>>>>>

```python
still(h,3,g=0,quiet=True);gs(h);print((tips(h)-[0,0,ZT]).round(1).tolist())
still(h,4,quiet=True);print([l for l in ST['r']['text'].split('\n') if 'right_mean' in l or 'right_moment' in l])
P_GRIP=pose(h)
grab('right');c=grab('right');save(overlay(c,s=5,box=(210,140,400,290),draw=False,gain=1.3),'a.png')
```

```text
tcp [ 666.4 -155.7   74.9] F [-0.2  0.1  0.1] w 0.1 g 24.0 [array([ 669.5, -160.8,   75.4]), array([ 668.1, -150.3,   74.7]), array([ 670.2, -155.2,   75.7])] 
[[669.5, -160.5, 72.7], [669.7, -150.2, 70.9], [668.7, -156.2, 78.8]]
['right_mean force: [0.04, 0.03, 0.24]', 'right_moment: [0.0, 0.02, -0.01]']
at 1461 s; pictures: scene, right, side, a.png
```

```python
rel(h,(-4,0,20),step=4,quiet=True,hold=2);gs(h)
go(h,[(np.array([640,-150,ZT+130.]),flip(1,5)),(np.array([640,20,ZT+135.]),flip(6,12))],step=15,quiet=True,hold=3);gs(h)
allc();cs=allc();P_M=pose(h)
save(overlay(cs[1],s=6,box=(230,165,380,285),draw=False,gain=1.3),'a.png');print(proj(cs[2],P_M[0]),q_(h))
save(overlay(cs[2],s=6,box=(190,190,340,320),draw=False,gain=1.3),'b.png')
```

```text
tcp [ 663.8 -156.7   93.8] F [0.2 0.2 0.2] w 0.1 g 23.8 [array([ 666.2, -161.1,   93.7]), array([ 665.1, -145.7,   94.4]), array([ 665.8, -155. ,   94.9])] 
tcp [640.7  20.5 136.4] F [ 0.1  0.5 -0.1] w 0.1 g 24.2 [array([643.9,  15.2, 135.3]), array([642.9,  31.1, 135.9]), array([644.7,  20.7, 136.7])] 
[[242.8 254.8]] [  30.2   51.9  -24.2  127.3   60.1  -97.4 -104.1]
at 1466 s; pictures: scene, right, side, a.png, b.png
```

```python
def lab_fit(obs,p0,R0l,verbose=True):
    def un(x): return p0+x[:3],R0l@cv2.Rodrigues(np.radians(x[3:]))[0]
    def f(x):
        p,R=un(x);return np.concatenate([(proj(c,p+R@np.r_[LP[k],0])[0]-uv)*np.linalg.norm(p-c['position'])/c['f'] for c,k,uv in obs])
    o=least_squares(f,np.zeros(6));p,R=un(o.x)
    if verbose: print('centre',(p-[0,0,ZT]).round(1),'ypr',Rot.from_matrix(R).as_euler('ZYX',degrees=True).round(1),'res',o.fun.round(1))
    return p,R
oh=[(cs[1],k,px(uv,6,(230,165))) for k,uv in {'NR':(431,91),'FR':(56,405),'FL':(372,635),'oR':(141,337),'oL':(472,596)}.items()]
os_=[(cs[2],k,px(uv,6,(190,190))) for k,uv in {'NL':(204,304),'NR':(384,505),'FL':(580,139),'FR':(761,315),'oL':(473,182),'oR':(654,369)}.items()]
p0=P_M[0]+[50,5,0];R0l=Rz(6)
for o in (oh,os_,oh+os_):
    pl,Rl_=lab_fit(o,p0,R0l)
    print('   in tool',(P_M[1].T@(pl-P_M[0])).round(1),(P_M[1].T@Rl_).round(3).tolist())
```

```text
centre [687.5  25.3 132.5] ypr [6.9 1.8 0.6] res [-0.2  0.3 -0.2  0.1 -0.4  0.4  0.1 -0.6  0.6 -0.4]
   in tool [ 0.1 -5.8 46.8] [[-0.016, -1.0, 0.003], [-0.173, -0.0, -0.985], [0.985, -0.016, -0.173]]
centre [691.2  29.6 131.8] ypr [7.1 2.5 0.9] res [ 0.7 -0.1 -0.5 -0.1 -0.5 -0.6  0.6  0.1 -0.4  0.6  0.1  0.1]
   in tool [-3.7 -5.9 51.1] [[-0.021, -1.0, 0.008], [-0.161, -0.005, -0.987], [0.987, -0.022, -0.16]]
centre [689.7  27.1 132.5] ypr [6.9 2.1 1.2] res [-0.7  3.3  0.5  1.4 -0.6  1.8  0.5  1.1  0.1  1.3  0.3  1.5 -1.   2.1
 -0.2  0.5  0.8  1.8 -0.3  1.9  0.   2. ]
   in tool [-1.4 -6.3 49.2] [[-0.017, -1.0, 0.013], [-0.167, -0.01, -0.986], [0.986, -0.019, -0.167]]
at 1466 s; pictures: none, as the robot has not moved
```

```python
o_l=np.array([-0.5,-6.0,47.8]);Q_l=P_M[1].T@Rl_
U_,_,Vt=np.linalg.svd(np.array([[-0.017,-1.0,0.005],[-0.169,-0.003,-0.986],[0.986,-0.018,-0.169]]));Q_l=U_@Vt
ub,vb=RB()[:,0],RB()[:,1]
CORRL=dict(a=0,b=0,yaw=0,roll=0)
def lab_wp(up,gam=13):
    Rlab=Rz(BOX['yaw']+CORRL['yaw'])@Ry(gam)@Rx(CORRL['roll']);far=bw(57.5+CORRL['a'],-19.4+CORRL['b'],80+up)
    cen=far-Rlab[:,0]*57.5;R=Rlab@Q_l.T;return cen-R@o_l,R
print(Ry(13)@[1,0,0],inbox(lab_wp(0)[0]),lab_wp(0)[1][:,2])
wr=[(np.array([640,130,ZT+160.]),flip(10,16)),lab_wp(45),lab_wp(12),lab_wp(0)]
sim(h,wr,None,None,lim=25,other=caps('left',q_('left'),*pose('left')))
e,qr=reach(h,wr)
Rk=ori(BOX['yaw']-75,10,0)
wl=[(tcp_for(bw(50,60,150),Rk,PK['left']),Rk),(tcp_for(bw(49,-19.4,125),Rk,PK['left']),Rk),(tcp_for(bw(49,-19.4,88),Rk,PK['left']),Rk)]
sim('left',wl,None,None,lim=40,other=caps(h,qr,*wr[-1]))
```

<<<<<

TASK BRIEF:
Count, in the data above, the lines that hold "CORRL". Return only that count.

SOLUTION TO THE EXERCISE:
2